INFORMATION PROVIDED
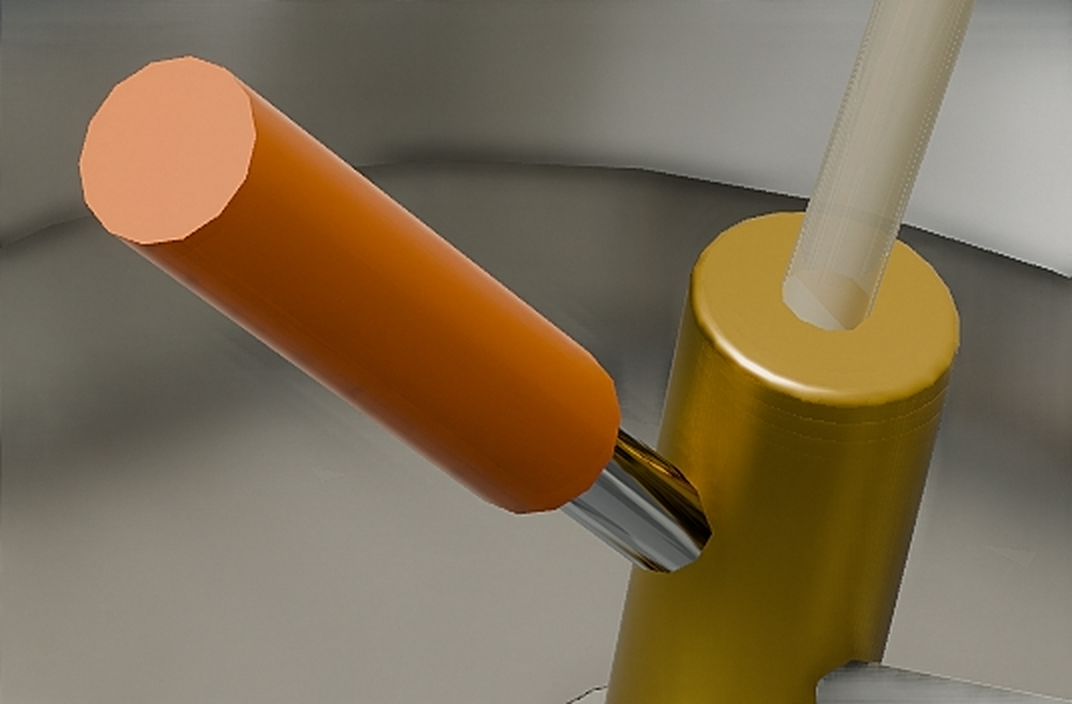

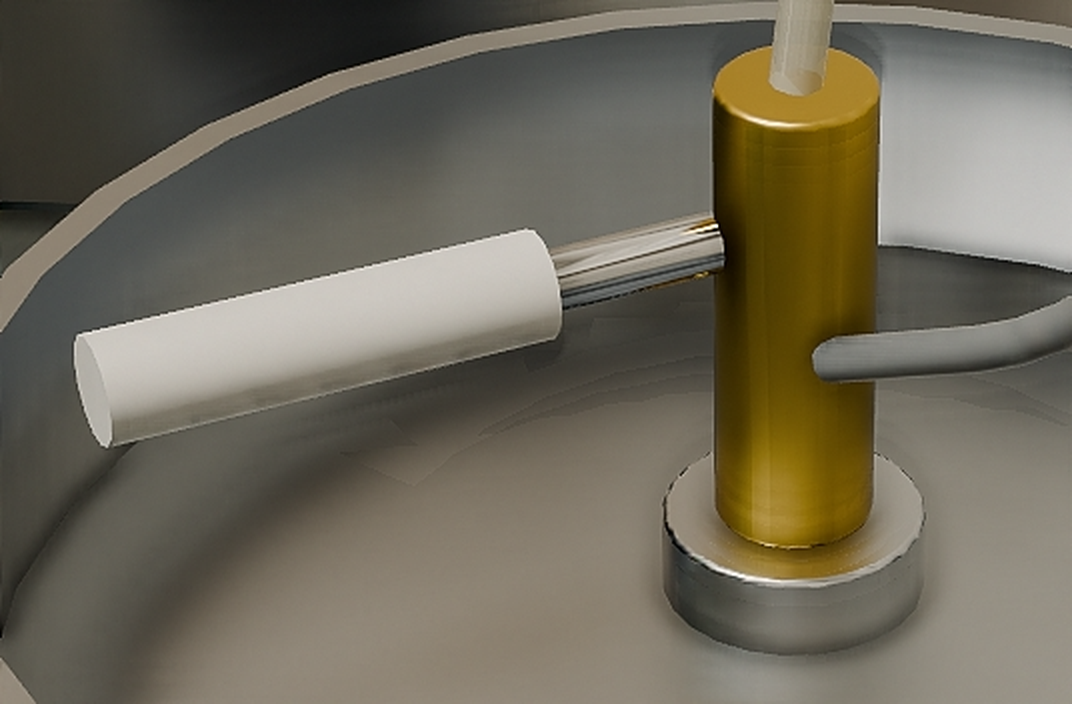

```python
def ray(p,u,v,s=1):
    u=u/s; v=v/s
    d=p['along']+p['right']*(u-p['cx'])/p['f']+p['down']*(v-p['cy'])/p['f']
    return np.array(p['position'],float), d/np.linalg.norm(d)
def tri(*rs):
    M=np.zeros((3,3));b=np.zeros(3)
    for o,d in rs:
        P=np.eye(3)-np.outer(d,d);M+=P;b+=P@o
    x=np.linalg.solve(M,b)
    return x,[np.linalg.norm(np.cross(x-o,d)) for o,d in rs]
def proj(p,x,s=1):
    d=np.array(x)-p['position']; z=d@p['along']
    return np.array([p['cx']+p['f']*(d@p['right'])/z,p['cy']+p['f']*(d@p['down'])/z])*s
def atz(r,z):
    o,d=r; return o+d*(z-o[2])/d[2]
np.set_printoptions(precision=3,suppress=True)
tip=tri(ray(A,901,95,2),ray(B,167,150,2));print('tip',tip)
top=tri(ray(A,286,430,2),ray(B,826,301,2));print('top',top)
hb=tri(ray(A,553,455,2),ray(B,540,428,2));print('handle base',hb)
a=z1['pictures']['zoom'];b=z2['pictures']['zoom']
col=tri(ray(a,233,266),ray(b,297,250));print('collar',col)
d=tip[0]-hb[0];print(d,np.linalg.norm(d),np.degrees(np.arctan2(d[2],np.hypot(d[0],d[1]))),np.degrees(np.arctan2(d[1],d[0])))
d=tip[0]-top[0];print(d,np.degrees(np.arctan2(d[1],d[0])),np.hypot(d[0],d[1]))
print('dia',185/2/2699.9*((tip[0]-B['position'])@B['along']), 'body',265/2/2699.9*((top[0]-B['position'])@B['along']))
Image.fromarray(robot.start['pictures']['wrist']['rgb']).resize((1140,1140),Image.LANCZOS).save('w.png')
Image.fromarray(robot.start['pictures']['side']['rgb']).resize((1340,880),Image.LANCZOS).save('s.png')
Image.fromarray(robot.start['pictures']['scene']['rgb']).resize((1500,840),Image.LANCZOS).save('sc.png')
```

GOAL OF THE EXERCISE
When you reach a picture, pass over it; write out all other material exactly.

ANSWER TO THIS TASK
```python
def ray(p,u,v,s=1):
    u=u/s; v=v/s
    d=p['along']+p['right']*(u-p['cx'])/p['f']+p['down']*(v-p['cy'])/p['f']
    return np.array(p['position'],float), d/np.linalg.norm(d)
def tri(*rs):
    M=np.zeros((3,3));b=np.zeros(3)
    for o,d in rs:
        P=np.eye(3)-np.outer(d,d);M+=P;b+=P@o
    x=np.linalg.solve(M,b)
    return x,[np.linalg.norm(np.cross(x-o,d)) for o,d in rs]
def proj(p,x,s=1):
    d=np.array(x)-p['position']; z=d@p['along']
    return np.array([p['cx']+p['f']*(d@p['right'])/z,p['cy']+p['f']*(d@p['down'])/z])*s
def atz(r,z):
    o,d=r; return o+d*(z-o[2])/d[2]
np.set_printoptions(precision=3,suppress=True)
tip=tri(ray(A,901,95,2),ray(B,167,150,2));print('tip',tip)
top=tri(ray(A,286,430,2),ray(B,826,301,2));print('top',top)
hb=tri(ray(A,553,455,2),ray(B,540,428,2));print('handle base',hb)
a=z1['pictures']['zoom'];b=z2['pictures']['zoom']
col=tri(ray(a,233,266),ray(b,297,250));print('collar',col)
d=tip[0]-hb[0];print(d,np.linalg.norm(d),np.degrees(np.arctan2(d[2],np.hypot(d[0],d[1]))),np.degrees(np.arctan2(d[1],d[0])))
d=tip[0]-top[0];print(d,np.degrees(np.arctan2(d[1],d[0])),np.hypot(d[0],d[1]))
print('dia',185/2/2699.9*((tip[0]-B['position'])@B['along']), 'body',265/2/2699.9*((top[0]-B['position'])@B['along']))
Image.fromarray(robot.start['pictures']['wrist']['rgb']).resize((1140,1140),Image.LANCZOS).save('w.png')
Image.fromarray(robot.start['pictures']['side']['rgb']).resize((1340,880),Image.LANCZOS).save('s.png')
Image.fromarray(robot.start['pictures']['scene']['rgb']).resize((1500,840),Image.LANCZOS).save('sc.png')
```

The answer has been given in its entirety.